University Catalog

Electrical Engineering - Graduate Programs

This is an archived copy of the 2022-2023 catalog. To access the most recent version of the catalog, please visit http://catalog.uta.edu/.

Objective

The course offerings provide the student with an opportunity to broaden as well as to intensify his or her knowledge in a number of areas of electrical engineering. 

Graduate study and research are offered in the areas of:

  1. Communication and signal processing: Communication and signal processing are enabling technologies that make our world digital and connected. This field uses fundamental theory in signal and information processing, designs spectrum and energy efficient communications system or sensor networks for data gathering and transmission, and keeps pushing the scientific discovery boundaries. Recent examples include 5G mobile wireless communications, Internet of Things, Machine Learning, Big Data, Virtual Reality, etc.
  2. Computer and digital circuit: Computer and digital circuit engineering is the area to integrate digital electronics with computer sciences, involving hardware and software in a wide range of industry sectors and consumer’s daily life. Many of our household and commercial items make use of digital electronics include computers, smartphones, vehicles, airplanes, televisions, remote controls, and other entertainment systems.

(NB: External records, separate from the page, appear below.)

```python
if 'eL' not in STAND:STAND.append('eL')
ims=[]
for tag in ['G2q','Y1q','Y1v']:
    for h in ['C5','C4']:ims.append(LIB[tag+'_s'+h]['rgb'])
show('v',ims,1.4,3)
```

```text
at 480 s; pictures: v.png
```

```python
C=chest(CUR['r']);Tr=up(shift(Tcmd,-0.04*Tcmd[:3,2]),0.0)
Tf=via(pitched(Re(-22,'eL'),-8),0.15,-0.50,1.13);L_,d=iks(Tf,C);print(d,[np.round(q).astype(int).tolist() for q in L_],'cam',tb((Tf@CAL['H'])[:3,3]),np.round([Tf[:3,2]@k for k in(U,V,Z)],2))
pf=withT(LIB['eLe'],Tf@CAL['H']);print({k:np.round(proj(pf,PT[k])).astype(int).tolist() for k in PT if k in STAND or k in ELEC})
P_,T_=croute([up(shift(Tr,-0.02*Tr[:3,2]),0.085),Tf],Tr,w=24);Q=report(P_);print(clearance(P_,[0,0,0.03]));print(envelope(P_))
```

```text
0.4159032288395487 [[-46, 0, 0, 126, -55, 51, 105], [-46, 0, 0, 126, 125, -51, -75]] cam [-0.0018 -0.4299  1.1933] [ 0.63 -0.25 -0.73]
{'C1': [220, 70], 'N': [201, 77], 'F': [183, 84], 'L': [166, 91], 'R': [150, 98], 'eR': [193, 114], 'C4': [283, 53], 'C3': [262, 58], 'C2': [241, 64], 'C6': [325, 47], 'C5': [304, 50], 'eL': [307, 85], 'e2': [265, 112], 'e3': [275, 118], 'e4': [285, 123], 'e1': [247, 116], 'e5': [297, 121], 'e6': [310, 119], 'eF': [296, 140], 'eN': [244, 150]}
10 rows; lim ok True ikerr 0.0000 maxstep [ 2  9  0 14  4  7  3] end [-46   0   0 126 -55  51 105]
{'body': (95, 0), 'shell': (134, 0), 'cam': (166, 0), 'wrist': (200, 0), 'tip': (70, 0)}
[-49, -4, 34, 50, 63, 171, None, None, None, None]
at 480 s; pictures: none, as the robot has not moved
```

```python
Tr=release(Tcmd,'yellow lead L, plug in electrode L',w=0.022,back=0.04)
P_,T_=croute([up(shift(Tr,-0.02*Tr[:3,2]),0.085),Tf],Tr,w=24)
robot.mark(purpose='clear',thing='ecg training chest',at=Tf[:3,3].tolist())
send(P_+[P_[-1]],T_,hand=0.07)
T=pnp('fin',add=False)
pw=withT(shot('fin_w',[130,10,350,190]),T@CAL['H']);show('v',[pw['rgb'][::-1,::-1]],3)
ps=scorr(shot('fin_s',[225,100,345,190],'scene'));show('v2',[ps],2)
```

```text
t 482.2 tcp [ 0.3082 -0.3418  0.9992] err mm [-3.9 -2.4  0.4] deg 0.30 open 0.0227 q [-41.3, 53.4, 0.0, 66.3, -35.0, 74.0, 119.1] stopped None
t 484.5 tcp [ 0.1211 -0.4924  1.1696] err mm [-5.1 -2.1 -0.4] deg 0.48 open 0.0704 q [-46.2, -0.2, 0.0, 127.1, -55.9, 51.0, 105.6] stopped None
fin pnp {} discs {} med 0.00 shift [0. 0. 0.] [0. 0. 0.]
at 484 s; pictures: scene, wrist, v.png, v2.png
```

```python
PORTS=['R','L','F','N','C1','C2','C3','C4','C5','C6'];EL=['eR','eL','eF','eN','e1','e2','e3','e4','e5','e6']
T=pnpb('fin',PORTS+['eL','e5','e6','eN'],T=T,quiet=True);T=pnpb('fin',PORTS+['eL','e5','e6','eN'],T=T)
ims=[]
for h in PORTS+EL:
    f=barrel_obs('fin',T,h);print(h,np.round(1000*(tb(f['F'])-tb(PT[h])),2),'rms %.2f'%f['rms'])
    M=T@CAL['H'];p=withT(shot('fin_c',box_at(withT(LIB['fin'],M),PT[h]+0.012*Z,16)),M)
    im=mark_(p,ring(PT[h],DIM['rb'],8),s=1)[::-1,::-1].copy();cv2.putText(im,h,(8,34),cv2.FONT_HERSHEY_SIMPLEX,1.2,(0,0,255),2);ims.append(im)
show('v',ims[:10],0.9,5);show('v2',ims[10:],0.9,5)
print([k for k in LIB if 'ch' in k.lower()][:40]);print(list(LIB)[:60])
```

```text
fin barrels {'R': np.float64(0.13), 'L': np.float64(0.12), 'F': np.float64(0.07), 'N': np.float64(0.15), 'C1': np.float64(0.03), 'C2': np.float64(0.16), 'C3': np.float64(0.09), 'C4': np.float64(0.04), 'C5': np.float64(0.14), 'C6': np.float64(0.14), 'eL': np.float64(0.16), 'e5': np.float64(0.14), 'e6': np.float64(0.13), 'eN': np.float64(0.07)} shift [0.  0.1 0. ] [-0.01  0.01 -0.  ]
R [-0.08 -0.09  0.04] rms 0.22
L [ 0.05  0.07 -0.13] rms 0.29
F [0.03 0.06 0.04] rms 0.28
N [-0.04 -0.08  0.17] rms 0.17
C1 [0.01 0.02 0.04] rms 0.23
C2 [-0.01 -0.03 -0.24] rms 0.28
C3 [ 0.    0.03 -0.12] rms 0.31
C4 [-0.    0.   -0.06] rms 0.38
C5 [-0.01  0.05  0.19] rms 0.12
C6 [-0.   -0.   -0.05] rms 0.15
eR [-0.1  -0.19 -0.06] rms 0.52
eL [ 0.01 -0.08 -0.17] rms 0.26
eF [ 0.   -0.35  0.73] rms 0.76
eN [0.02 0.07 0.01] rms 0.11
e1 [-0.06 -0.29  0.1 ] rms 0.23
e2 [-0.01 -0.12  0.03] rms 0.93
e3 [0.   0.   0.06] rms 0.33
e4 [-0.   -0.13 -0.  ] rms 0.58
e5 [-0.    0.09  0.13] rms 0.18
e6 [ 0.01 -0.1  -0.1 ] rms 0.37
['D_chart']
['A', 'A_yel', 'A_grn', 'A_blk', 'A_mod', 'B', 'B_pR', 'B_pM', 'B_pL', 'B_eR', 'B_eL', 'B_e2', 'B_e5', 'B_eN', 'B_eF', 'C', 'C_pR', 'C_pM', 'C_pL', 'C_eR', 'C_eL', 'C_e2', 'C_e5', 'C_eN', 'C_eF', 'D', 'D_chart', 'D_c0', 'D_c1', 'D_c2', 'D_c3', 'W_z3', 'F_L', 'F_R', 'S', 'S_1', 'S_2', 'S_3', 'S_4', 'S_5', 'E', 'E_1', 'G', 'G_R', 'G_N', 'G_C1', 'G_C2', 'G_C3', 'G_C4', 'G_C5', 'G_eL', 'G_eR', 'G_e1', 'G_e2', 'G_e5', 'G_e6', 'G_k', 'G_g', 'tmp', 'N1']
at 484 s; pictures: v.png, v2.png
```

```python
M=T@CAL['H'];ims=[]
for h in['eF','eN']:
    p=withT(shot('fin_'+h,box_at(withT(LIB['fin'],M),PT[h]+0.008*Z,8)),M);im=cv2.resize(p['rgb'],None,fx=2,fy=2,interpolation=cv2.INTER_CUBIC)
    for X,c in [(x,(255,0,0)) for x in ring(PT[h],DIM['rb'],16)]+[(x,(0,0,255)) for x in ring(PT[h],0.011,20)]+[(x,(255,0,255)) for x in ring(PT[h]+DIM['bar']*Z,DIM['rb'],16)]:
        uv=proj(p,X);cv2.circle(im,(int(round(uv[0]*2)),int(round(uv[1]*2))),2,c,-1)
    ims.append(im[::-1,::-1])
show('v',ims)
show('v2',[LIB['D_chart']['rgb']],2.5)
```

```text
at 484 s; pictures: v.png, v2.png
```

Computer hardware engineers, including digital circuit designers, work on developing microprocessors, memory chips, data storage, and computer networking devices while computer software engineers develop operating systems, computer programs, computer networks, and software securities. Examples of Local Employers: Texas Instruments, TSMC, Facebook, Lockheed Martin, Intel, Mathworks, Boeing.
  3. Control Systems: Control Systems Engineering studies the design and implementation of Feedback Control Systems which are responsible for the safe and efficient automatic operation of all human engineered systems. Examples include aircraft autopilots, automobile speed control, automated drug delivery, and industrial process control. The theoretical basis for Modern control systems was developed during the Industrial Revolution in the 18th century for the steam engine, steam locomotive, and automated windmills.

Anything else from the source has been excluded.